2° Movimiento: Andante


Las violas y los violines enriquecen la expresividad el Andante. Es un movimiento sereno, que proyecta más luz que el anterior. O al menos plantea los reflejos de esa luz. Mozart medita. Baja un aire ligero con aroma a incienso. Durante el tema de los vientos Mozart evoca su infancia, a su padre, a su amada, a sus hijos. Le parece obsceno que toda la metafísica de la vida termine por hundirse en la fosa que se encuentra pisando. A ratos el ataque de los violines se empeña por resucitar a todos, por ir en busca de la vida eterna, por luchar contra la muerte. Pero la muerte, haciéndole un gesto con la mano emergida desde los huesos, lo calma nuevamente: la vida es así, no hay nada que hacer. Entonces volvemos a la rotación de la serenidad nostálgica, a los laberintos de los recuerdos: Mozart se domina, los temas ascendentes de las cuerdas marcan un declive y un soplido de los vientos se pierde tras los montes.

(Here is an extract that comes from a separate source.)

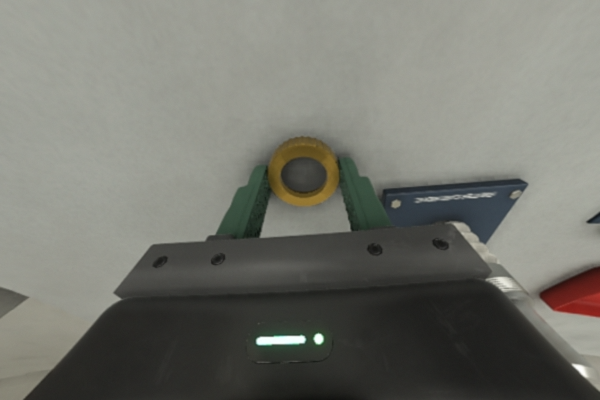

3° Movimiento: Minuetto, Allegretto – Trio


El minueto sombrío se contrapone al trío un tanto más alegre, conformando un tejido, un último soporte antes de la resignación. La muerte y Mozart se dan la mano y hablan cara a cara. El diálogo se nota áspero y rítmico. Hasta que la muerte, con desnuda honestidad, palmotea la espalda de Mozart. La melancolía se hace presente con un hálito cada vez más tenue de los vientos, como si se tratase de un espejismo, débil y cálido a la vez. Mozart llora sin quererlo. A ratos siente un poco de rabia por estar pisando el cementerio donde muy pronto él y todos los suyos irán a ahogarse, sin siquiera ser enterrados. El contrapunto teje sus sinuosidades: ¿serán tan distintas la vida de la muerte? Un encanto pastoral se oye a lo lejos, es el trío con su bella inocencia. La muerte se levanta y le da la espalda a Mozart, mientras mira el horizonte. Paulatinamente el movimiento retoma su candor expresivo y se cierra dejando la escena en un esperanzador suspenso. Mozart no se atreve a rezar.


4° Movimiento: Allegro assai


El último movimiento guarda una armonía con el primero, dándole sentido y redondez a la obra. La fuerza rítmica es imponenete y reiterativa. Los stacattos de las cuerdas parecen huesos agudos que rajan los pies de Mozart hasta hacerlos sangrar. La muerte huele esa sangre. Es la hora de aceptarlo. El tema central avanza despiadadamente, dejando atrás toda esperanza. Las cuerdas huyen, los vientos se ausentan de la primera línea, una fuerza arrebatadora se impone. Mozart ha escrito esta obra codo a codo con la muerte, y sintiendo, más que miedo ante ella, nostalgia por el descenso de la vida.